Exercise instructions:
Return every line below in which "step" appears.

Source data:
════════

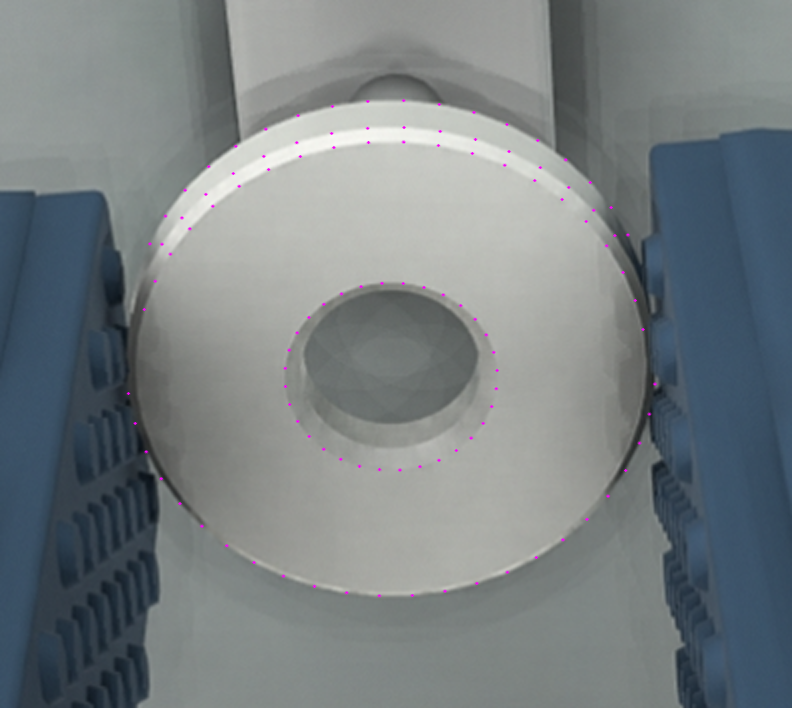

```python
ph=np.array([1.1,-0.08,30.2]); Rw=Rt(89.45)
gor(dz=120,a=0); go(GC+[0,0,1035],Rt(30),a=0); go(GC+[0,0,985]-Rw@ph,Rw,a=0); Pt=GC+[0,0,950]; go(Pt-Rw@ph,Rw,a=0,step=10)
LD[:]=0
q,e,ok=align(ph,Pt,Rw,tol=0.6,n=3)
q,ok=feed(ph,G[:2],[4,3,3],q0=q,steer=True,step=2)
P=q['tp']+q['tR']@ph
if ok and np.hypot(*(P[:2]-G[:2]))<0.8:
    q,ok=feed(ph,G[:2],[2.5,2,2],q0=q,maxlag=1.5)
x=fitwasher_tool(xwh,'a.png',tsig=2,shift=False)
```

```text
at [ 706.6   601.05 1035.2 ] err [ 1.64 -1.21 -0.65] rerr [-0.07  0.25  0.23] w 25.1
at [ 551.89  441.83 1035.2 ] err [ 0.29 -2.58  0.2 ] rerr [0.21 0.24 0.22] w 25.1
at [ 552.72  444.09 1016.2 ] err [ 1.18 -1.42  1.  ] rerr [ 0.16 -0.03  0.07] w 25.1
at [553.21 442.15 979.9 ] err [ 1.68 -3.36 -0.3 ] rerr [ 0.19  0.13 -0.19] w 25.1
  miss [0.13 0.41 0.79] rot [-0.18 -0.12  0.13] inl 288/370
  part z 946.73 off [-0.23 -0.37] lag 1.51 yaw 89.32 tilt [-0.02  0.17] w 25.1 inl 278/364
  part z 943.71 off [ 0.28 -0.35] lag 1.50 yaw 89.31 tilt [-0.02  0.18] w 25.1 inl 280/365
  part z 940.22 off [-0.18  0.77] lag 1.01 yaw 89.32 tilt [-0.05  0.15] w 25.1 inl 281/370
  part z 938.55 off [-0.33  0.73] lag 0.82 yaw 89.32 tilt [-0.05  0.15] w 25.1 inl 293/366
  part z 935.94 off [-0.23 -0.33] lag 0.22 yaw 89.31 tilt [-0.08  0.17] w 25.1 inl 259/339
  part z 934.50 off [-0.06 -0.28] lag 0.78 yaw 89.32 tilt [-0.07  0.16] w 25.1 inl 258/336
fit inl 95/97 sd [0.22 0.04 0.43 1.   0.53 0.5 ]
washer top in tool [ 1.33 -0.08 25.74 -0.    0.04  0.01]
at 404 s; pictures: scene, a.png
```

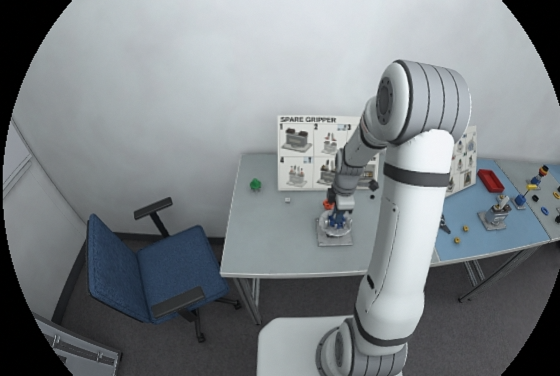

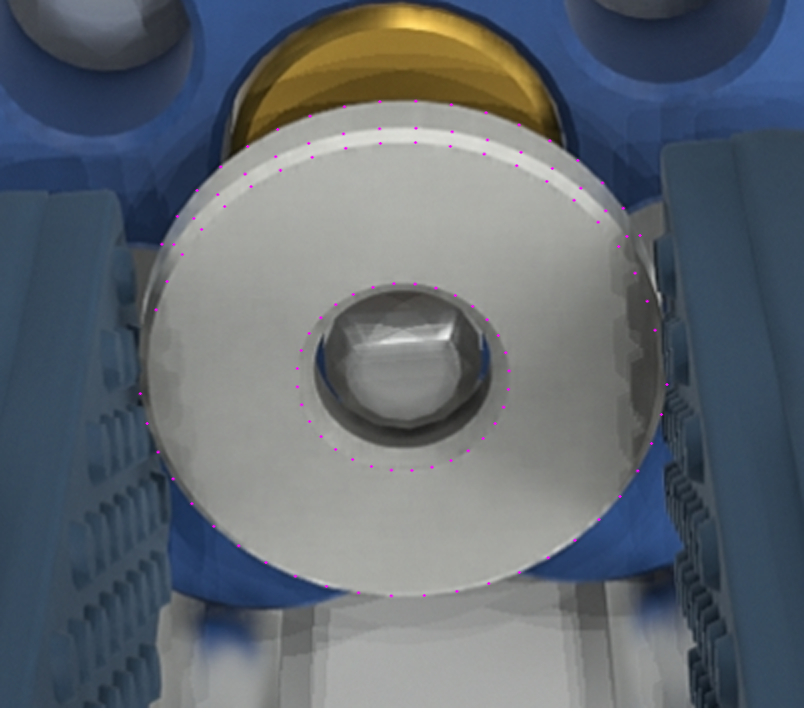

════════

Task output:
gor(dz=120,a=0); go(GC+[0,0,1035],Rt(30),a=0); go(GC+[0,0,985]-Rw@ph,Rw,a=0); Pt=GC+[0,0,950]; go(Pt-Rw@ph,Rw,a=0,step=10)
q,ok=feed(ph,G[:2],[4,3,3],q0=q,steer=True,step=2)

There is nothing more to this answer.